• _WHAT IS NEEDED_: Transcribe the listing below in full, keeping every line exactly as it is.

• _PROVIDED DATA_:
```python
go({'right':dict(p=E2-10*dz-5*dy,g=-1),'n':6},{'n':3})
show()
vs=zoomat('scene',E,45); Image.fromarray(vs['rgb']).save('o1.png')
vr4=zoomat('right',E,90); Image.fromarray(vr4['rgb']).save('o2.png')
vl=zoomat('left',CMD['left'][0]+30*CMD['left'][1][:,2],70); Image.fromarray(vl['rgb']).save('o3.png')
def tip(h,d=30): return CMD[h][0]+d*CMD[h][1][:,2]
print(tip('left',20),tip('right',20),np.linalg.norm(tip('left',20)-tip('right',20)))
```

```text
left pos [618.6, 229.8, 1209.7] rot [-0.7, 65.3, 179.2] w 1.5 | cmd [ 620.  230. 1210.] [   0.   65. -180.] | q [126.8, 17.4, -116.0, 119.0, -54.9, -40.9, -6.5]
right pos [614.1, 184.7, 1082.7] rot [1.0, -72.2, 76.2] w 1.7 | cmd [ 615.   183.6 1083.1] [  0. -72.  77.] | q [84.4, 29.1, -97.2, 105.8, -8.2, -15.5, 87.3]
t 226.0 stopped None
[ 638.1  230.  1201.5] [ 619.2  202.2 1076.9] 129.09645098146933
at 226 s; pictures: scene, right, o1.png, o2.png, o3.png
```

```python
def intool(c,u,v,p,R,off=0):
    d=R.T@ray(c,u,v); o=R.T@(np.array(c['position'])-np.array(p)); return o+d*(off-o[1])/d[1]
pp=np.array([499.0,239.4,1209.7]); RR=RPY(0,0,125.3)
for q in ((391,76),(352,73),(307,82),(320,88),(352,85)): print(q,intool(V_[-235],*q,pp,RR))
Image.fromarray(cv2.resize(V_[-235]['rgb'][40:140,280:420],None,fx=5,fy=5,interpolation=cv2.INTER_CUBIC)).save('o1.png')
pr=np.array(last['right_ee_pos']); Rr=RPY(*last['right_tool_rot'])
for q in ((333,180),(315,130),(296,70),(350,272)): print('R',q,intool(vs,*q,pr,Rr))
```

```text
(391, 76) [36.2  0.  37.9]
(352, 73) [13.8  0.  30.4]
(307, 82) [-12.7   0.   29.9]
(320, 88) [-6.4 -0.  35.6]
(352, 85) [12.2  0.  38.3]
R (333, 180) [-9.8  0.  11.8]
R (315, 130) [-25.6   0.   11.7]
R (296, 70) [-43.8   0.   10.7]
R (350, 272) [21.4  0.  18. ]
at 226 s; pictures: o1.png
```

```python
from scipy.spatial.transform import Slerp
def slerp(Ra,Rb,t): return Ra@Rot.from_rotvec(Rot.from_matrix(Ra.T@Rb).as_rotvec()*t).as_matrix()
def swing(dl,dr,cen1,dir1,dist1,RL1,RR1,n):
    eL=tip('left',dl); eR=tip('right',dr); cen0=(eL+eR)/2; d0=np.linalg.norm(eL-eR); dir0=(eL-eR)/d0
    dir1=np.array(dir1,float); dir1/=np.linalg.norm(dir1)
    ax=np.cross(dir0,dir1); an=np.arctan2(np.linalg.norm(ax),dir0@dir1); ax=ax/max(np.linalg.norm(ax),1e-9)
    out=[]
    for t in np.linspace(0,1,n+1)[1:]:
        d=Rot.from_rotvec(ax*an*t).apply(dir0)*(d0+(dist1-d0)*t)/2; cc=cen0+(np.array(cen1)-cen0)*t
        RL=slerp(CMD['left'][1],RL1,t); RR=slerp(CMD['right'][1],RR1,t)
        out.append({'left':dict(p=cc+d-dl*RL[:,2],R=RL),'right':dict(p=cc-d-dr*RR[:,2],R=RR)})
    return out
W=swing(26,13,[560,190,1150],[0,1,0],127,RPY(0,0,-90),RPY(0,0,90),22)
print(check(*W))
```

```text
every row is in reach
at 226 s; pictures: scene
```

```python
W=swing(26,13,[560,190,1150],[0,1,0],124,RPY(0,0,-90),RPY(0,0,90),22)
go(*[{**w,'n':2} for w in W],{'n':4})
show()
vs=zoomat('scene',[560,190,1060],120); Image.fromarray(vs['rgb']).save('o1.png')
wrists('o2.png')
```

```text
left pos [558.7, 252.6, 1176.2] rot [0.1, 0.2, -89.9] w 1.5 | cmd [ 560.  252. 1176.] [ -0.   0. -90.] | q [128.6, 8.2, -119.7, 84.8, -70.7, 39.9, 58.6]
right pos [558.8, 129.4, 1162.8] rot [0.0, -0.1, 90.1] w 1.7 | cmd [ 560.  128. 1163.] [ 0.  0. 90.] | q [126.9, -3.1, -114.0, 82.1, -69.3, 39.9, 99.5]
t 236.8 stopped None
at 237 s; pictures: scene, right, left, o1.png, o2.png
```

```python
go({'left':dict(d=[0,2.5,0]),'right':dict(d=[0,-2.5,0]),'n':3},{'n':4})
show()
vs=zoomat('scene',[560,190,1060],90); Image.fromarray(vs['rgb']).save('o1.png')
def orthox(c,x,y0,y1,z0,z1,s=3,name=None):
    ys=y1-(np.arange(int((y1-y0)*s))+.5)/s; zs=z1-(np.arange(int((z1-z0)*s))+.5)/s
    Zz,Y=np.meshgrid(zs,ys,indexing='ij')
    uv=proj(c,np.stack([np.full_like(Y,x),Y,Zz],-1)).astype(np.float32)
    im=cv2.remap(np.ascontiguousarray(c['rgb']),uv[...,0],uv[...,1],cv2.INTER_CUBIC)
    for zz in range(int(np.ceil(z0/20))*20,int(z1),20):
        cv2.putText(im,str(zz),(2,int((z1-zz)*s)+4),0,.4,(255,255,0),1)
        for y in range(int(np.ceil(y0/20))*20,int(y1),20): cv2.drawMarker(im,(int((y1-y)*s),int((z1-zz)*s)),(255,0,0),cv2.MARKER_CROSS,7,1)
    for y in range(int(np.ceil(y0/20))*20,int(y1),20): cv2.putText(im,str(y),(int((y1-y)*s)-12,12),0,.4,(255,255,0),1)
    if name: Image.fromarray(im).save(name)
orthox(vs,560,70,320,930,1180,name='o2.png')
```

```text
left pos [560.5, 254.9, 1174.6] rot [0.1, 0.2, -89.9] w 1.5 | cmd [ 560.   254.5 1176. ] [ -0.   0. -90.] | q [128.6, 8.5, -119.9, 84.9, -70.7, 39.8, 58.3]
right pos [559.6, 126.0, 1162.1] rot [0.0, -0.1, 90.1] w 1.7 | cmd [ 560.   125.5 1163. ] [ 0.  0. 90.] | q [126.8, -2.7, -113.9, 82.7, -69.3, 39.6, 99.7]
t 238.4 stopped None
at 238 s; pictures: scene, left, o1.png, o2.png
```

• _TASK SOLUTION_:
```python
go({'right':dict(p=E2-10*dz-5*dy,g=-1),'n':6},{'n':3})
show()
vs=zoomat('scene',E,45); Image.fromarray(vs['rgb']).save('o1.png')
vr4=zoomat('right',E,90); Image.fromarray(vr4['rgb']).save('o2.png')
vl=zoomat('left',CMD['left'][0]+30*CMD['left'][1][:,2],70); Image.fromarray(vl['rgb']).save('o3.png')
def tip(h,d=30): return CMD[h][0]+d*CMD[h][1][:,2]
print(tip('left',20),tip('right',20),np.linalg.norm(tip('left',20)-tip('right',20)))
```

```text
left pos [618.6, 229.8, 1209.7] rot [-0.7, 65.3, 179.2] w 1.5 | cmd [ 620.  230. 1210.] [   0.   65. -180.] | q [126.8, 17.4, -116.0, 119.0, -54.9, -40.9, -6.5]
right pos [614.1, 184.7, 1082.7] rot [1.0, -72.2, 76.2] w 1.7 | cmd [ 615.   183.6 1083.1] [  0. -72.  77.] | q [84.4, 29.1, -97.2, 105.8, -8.2, -15.5, 87.3]
t 226.0 stopped None
[ 638.1  230.  1201.5] [ 619.2  202.2 1076.9] 129.09645098146933
at 226 s; pictures: scene, right, o1.png, o2.png, o3.png
```

```python
def intool(c,u,v,p,R,off=0):
    d=R.T@ray(c,u,v); o=R.T@(np.array(c['position'])-np.array(p)); return o+d*(off-o[1])/d[1]
pp=np.array([499.0,239.4,1209.7]); RR=RPY(0,0,125.3)
for q in ((391,76),(352,73),(307,82),(320,88),(352,85)): print(q,intool(V_[-235],*q,pp,RR))
Image.fromarray(cv2.resize(V_[-235]['rgb'][40:140,280:420],None,fx=5,fy=5,interpolation=cv2.INTER_CUBIC)).save('o1.png')
pr=np.array(last['right_ee_pos']); Rr=RPY(*last['right_tool_rot'])
for q in ((333,180),(315,130),(296,70),(350,272)): print('R',q,intool(vs,*q,pr,Rr))
```

```text
(391, 76) [36.2  0.  37.9]
(352, 73) [13.8  0.  30.4]
(307, 82) [-12.7   0.   29.9]
(320, 88) [-6.4 -0.  35.6]
(352, 85) [12.2  0.  38.3]
R (333, 180) [-9.8  0.  11.8]
R (315, 130) [-25.6   0.   11.7]
R (296, 70) [-43.8   0.   10.7]
R (350, 272) [21.4  0.  18. ]
at 226 s; pictures: o1.png
```

```python
from scipy.spatial.transform import Slerp
def slerp(Ra,Rb,t): return Ra@Rot.from_rotvec(Rot.from_matrix(Ra.T@Rb).as_rotvec()*t).as_matrix()
def swing(dl,dr,cen1,dir1,dist1,RL1,RR1,n):
    eL=tip('left',dl); eR=tip('right',dr); cen0=(eL+eR)/2; d0=np.linalg.norm(eL-eR); dir0=(eL-eR)/d0
    dir1=np.array(dir1,float); dir1/=np.linalg.norm(dir1)
    ax=np.cross(dir0,dir1); an=np.arctan2(np.linalg.norm(ax),dir0@dir1); ax=ax/max(np.linalg.norm(ax),1e-9)
    out=[]
    for t in np.linspace(0,1,n+1)[1:]:
        d=Rot.from_rotvec(ax*an*t).apply(dir0)*(d0+(dist1-d0)*t)/2; cc=cen0+(np.array(cen1)-cen0)*t
        RL=slerp(CMD['left'][1],RL1,t); RR=slerp(CMD['right'][1],RR1,t)
        out.append({'left':dict(p=cc+d-dl*RL[:,2],R=RL),'right':dict(p=cc-d-dr*RR[:,2],R=RR)})
    return out
W=swing(26,13,[560,190,1150],[0,1,0],127,RPY(0,0,-90),RPY(0,0,90),22)
print(check(*W))
```

```text
every row is in reach
at 226 s; pictures: scene
```

```python
W=swing(26,13,[560,190,1150],[0,1,0],124,RPY(0,0,-90),RPY(0,0,90),22)
go(*[{**w,'n':2} for w in W],{'n':4})
show()
vs=zoomat('scene',[560,190,1060],120); Image.fromarray(vs['rgb']).save('o1.png')
wrists('o2.png')
```

```text
left pos [558.7, 252.6, 1176.2] rot [0.1, 0.2, -89.9] w 1.5 | cmd [ 560.  252. 1176.] [ -0.   0. -90.] | q [128.6, 8.2, -119.7, 84.8, -70.7, 39.9, 58.6]
right pos [558.8, 129.4, 1162.8] rot [0.0, -0.1, 90.1] w 1.7 | cmd [ 560.  128. 1163.] [ 0.  0. 90.] | q [126.9, -3.1, -114.0, 82.1, -69.3, 39.9, 99.5]
t 236.8 stopped None
at 237 s; pictures: scene, right, left, o1.png, o2.png
```

```python
go({'left':dict(d=[0,2.5,0]),'right':dict(d=[0,-2.5,0]),'n':3},{'n':4})
show()
vs=zoomat('scene',[560,190,1060],90); Image.fromarray(vs['rgb']).save('o1.png')
def orthox(c,x,y0,y1,z0,z1,s=3,name=None):
    ys=y1-(np.arange(int((y1-y0)*s))+.5)/s; zs=z1-(np.arange(int((z1-z0)*s))+.5)/s
    Zz,Y=np.meshgrid(zs,ys,indexing='ij')
    uv=proj(c,np.stack([np.full_like(Y,x),Y,Zz],-1)).astype(np.float32)
    im=cv2.remap(np.ascontiguousarray(c['rgb']),uv[...,0],uv[...,1],cv2.INTER_CUBIC)
    for zz in range(int(np.ceil(z0/20))*20,int(z1),20):
        cv2.putText(im,str(zz),(2,int((z1-zz)*s)+4),0,.4,(255,255,0),1)
        for y in range(int(np.ceil(y0/20))*20,int(y1),20): cv2.drawMarker(im,(int((y1-y)*s),int((z1-zz)*s)),(255,0,0),cv2.MARKER_CROSS,7,1)
    for y in range(int(np.ceil(y0/20))*20,int(y1),20): cv2.putText(im,str(y),(int((y1-y)*s)-12,12),0,.4,(255,255,0),1)
    if name: Image.fromarray(im).save(name)
orthox(vs,560,70,320,930,1180,name='o2.png')
```

```text
left pos [560.5, 254.9, 1174.6] rot [0.1, 0.2, -89.9] w 1.5 | cmd [ 560.   254.5 1176. ] [ -0.   0. -90.] | q [128.6, 8.5, -119.9, 84.9, -70.7, 39.8, 58.3]
right pos [559.6, 126.0, 1162.1] rot [0.0, -0.1, 90.1] w 1.7 | cmd [ 560.   125.5 1163. ] [ 0.  0. 90.] | q [126.8, -2.7, -113.9, 82.7, -69.3, 39.6, 99.7]
t 238.4 stopped None
at 238 s; pictures: scene, left, o1.png, o2.png
```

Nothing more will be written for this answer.